EC 458/658 - International Economics
Professor Elliott Parker
Midterm Exam 1
October 9, 2001

Use a blue book to answer the following questions.  Always use graphs where they are helpful, especially if they are suggested, but be sure to clearly label them, and also explain your answers in clear sentences.  Neatness and organization count!  You have until 2:25 PM.  You will still be challenged for time, so manage it well.

1.  (20%) Assume that there are two countries, Usia and Themia, and labor is the only factor of production.  Each country produces only two goods, cloth (Qc) and grain (Qg).  Usia has 100 workers, and each Usian worker is capable of producing either 5 units of cloth or 10 units of grain.  Themia has 200 workers, and each Themian worker is capable of producing either 3 units of cloth or 4 units of grain.  Using only PPFs and indifference curves, show their autarky price ratios and consumption points, assuming each would choose to put half their labor into each good at their own autarky price ratio.  Show how appropriate specialization would increase their combined output of each good, relative to autarky, and then show how international trade at some appropriate price ratio (the terms of trade) could make both countries better off.  Finally, explain how you have just demonstrated the Ricardian theorem of comparative advantage, and explain why Smith's theory of absolute advantage doesn't work as well.

2.  (10%) Using PPFs and indifference curves, demonstrate that specialization and exchange between two countries can improve overall welfare in both of them, if either (a) production possibilities differ or (b) preferences differ.  Explain.

3.  (15%) How does international trade affect the welfare of specific groups within a country?  Compare the predictions of (a) the Ricardian model, (b) the fixed factors model, and (c) the Heckscher-Ohlin model for a country with two products, which you can call Qx (an exportable good) and Qi (an importable good).  What assumptions does each model make about the factors of production?  How would your answer be different if one country's factors were all twice as productive, all things being equal?  How would the availability of compensation affect the willingness of these specific groups to support free trade?

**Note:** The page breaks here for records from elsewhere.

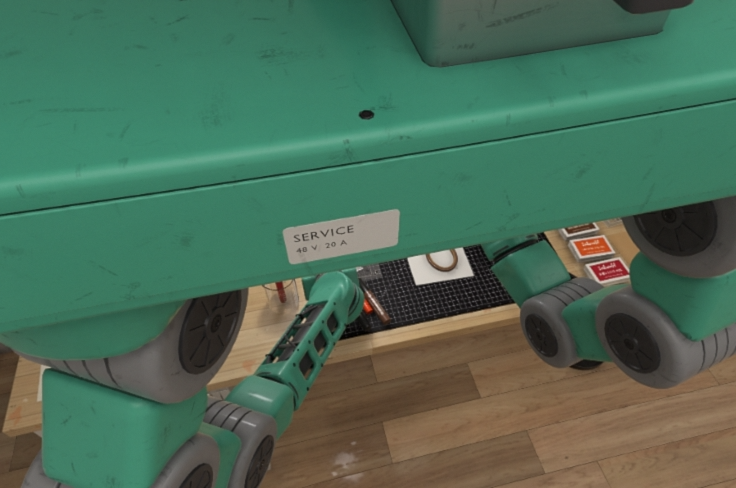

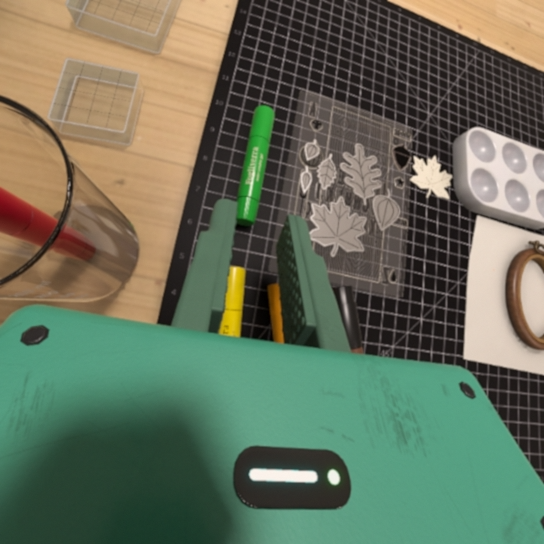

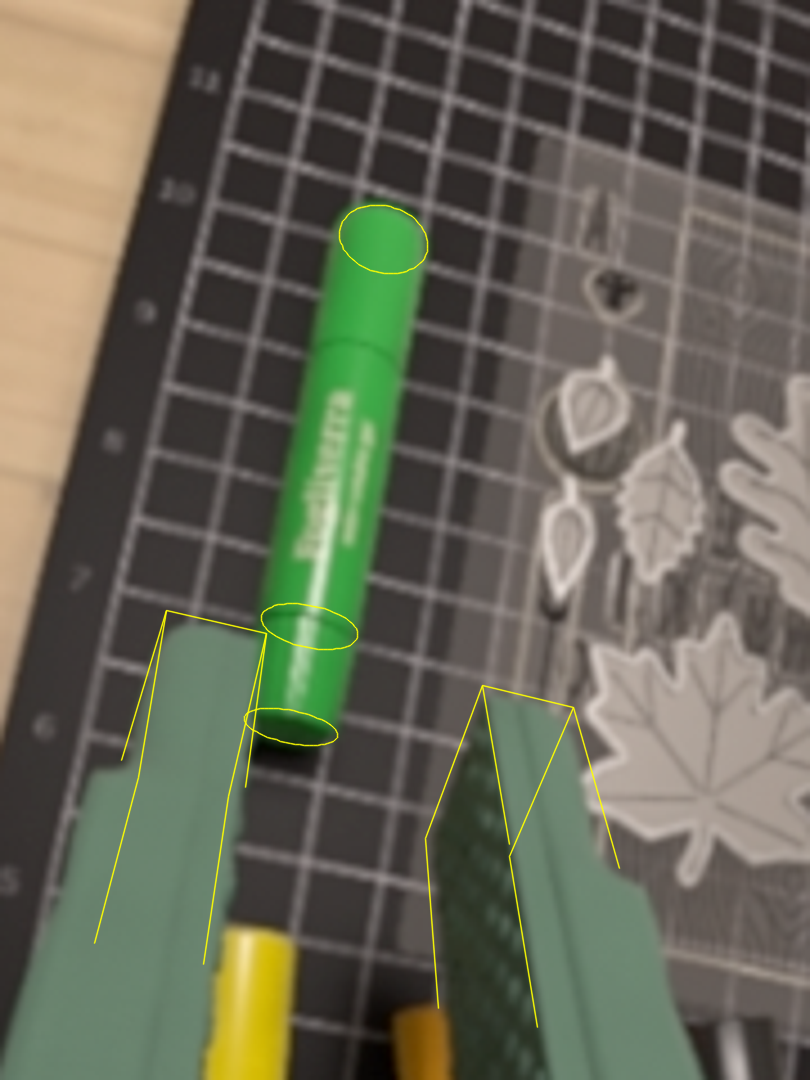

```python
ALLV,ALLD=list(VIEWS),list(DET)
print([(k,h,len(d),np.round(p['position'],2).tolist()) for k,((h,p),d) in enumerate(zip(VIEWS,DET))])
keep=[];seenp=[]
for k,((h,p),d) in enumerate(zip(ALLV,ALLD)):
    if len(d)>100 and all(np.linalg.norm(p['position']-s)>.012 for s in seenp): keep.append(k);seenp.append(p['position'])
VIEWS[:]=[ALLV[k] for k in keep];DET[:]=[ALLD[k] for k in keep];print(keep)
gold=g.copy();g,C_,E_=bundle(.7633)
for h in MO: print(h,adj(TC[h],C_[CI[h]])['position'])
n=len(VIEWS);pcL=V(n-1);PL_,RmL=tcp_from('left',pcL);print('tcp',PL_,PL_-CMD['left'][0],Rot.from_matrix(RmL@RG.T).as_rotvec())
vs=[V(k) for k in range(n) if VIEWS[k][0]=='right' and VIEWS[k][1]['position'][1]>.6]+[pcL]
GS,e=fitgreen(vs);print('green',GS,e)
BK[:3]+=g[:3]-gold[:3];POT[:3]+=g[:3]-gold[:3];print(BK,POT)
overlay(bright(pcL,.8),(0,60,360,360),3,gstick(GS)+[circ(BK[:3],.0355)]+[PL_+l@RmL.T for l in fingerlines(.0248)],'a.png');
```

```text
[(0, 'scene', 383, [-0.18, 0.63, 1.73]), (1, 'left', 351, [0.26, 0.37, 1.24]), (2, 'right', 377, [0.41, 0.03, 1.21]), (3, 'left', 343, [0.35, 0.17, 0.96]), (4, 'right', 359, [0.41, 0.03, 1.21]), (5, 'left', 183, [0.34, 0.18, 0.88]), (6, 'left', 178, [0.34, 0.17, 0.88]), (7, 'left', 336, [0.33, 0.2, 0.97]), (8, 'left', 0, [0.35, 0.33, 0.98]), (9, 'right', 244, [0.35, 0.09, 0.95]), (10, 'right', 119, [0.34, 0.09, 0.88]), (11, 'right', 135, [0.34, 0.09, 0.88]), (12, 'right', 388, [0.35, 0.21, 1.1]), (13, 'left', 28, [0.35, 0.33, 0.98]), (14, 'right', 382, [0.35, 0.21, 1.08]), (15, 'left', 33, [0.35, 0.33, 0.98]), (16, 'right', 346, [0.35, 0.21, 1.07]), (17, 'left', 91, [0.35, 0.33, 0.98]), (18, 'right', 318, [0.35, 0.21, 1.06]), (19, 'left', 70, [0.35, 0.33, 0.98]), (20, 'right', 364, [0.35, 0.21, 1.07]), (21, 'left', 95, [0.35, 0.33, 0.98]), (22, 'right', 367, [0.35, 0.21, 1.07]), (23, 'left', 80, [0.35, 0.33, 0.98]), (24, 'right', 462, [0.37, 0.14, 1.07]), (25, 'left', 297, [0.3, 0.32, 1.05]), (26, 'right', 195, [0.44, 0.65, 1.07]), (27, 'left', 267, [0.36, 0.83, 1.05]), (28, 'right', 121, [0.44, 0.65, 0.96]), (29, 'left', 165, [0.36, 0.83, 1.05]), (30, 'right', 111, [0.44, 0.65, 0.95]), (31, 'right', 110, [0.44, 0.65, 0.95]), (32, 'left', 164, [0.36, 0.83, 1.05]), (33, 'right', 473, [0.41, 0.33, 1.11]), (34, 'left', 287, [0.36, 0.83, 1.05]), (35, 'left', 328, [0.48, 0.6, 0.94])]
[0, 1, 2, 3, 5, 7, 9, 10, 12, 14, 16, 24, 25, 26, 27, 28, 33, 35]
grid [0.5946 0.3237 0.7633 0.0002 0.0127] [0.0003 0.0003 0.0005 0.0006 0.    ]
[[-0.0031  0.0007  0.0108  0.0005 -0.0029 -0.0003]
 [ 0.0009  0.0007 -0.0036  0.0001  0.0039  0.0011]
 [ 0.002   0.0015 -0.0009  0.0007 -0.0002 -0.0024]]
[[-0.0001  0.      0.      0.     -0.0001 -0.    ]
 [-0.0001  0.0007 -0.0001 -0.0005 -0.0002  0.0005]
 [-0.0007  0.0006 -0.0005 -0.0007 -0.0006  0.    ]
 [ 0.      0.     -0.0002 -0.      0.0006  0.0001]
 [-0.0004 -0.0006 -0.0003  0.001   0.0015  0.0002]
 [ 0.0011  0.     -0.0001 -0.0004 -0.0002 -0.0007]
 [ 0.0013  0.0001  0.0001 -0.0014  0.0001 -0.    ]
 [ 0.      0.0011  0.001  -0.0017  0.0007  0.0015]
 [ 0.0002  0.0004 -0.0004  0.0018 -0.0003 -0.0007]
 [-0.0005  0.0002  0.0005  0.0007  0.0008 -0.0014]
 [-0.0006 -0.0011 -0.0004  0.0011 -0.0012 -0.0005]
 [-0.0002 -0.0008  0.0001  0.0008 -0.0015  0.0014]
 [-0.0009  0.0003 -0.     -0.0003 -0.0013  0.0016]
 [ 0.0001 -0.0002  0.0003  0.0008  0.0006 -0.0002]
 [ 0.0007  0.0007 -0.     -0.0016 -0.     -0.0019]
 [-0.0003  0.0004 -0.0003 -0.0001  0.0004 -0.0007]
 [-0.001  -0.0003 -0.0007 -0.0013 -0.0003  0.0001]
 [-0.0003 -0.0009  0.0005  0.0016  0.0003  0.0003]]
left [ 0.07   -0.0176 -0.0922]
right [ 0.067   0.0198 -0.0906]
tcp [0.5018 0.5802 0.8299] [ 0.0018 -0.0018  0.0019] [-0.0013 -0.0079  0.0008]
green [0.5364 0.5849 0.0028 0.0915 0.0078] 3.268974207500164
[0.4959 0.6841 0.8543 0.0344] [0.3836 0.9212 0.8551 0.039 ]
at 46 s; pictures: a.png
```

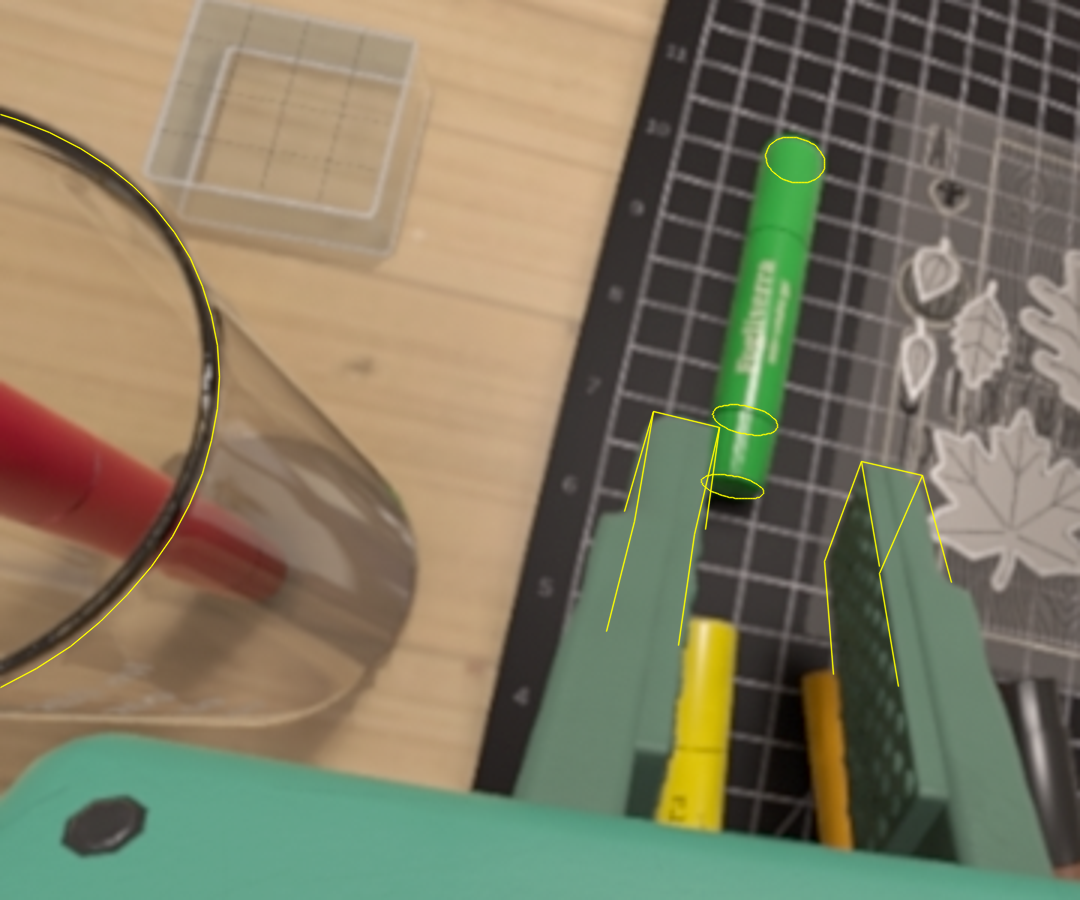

4.  (20%) It has been argued that trading goods intensive in specific factors is an indirect way of trading the factors themselves.  Demonstrate that free trade in goods and a free flow of factors across borders have similar effects.  Assume there are two countries which are identical in technologies, roughly equal in size, have perfectly competitive markets, and use only two factors of production (labor L and capital K) that are not perfect substitutes for each other but are perfect substitutes across industries and borders.  Assume country A is K-abundant, country B is L-abundant, good X is K-intensive, and good Y is L-intensive.  First, use appropriate graphs to demonstrate how country A is affected by free trade in goods, relative to autarky.  How will goods flow, according to the Heckscher-Ohlin theorem?  How does free trade affect output prices and input prices?  Second, assume that free trade in goods is forbidden but free trade in factors is allowed.  How will factors flow across borders?  Why?  What happens to output prices and input prices?  Finally, how are these two sets of results similar, and how are they different?

5.  (15%) Using the general assumptions in question 4 above, show how growth affects both a country and its trading partner.  First, consider the effects of an increase in K through investment.  First, if the country is a small participant in world markets, what would Rybczynski predict would happen to output of each good, X and Y?  If both countries are large participants, what effects would K growth in A have on output prices, input prices, the volume of trade, and overall welfare in both A and B?  Then in comparison, what effects would K growth in B have on output prices, input prices, the volume of trade, and overall welfare in both A and B?  Finally, in which case could K growth be immiserizing, and in which case would such immiserization be impossible?  What other two conditions would need to be met to make immiserizing growth possible?

6.  (10%) Briefly explain briefly the major assumptions behind the Krugman-Obstfeldt model of monopolistic competition, and explain what determines the slopes of both the CC and PP curves.  Then use it to show how international trade affects such an industry.  Assume there are two countries, where Home has a market twice that of Foreign.  Show and explain how the price and the number of firms changes from autarky to free trade.  How does trade thus affect consumer welfare in each country, at least in this industry?  Which country's firms have a competitive advantage?  Would you predict any intra-industry trade?  Why or why not?

7.  (10%) Explain, compare, and contrast (a) internal economies, (b) external economies, and (c) the learning curve arguments for trade.  In which case might free trade prevent a small developing country from specializing in a good with a potential comparative advantage?

Bonus question (for those who are quick and knowledgeable):  Why is international investment so significant, and which way does it flow?  Explain, compare, and contrast the argument for international factor flows you developed in question 4 above - i.e., what if free trade is prevented, but capital can migrate? - with other explanations, including diversification, intertemporal substitution, and capital flight?  What does each explanation predict for the direction of capital investment?